4. On the tail end of this stomach thing...I started thinking about my weight. Some of you that know my history might think this a bad thing, or you may just think I am vain (good news, I don't care what you think, for the most part). Anyways...in the rabbit whole of my thinking I started thinking about my weight and maybe I was losing tons and tons of weight and wouldn't that be great. Then that made me think about how that was my "normal". Maybe life is returning to a more normal, normal. Then that made me think about how I don't want to return to my old normal, not that I really could. Just that after all that has happened some normal is nice but too much normal would be sickening. I can't go back, things will never be the same. That's just fine. I am a different person and while I still may worry about my weight it won't ever control my joy or my destiny because my life has been shaped by disaster. What once seemed important now seems trivial and I don't want to lose that perspective. Love is what matters, it is what last. My weight is just a number, but I would like it to stay in the normal range. I guess I am not totally cured yet, hey even Paul had a problem for life. No body's perfect.
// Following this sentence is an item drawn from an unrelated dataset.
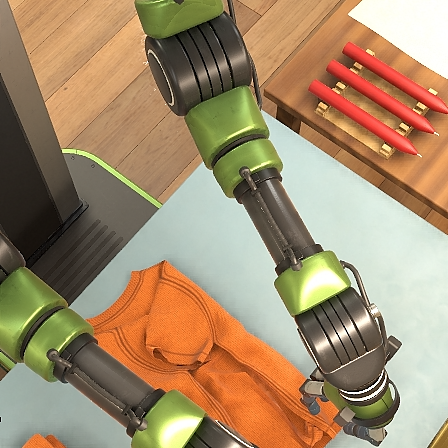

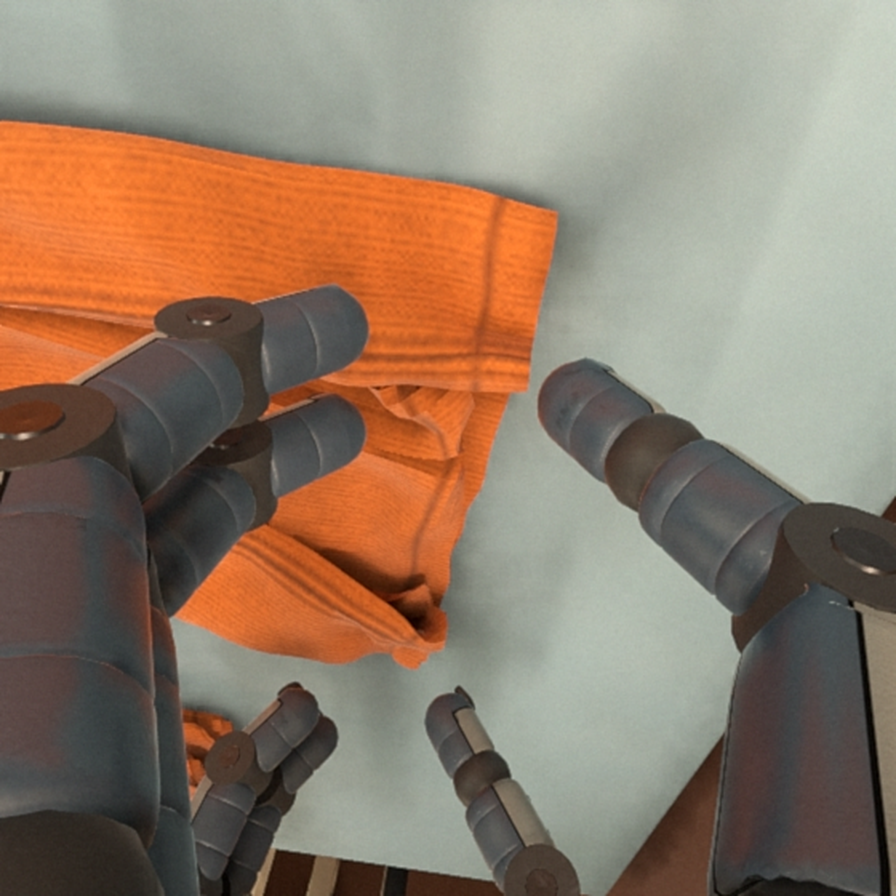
5. Recovery is sometimes slow. Twelve hours came and went and I was still sick. I am a busybody. Sitting still is hard, watching television makes me stiff and sore. Laying in bed makes me sad and blue. Staying busy keeps me at peace. I set goals in my mind for recovery from this stomach bug and from grief and neither worked out. Recovery goes at it's own speed, no time limits. I have no control over how quickly I recover, I can't white knuckle it and make my body quit having issues anymore than I can make myself quit feeling sad. I can manage the symptoms by eating the soft, gentle foods you are supposed to eat after being sick and not drinking coffee on an empty stomach(learned that the hard way) but I can't force the recovery. I have to be along for the ride, be gentle, not rush it. Recovery is an interesting word. To recover what was lost. Whether a stomach bug, food poisoning or a life altering loss, recovery takes time and it's a process. Be gentle to yourself and be gentle to others who are recovering.
So that's it friends. That's what I learned, maybe seems silly but I just like to redeem the times with some good thinking instead of stinking thinking. Oh yeah and by the way....this is how I think...in numbered points. I know I am so weird, but aren't we all a bit weird and peculiar? The misfits and the broken, sojourning through this world where we don't belong.
Keep the heavenly perspective friends, we are just passing through. Let's take as many along with us as possible to heaven. Make each day count.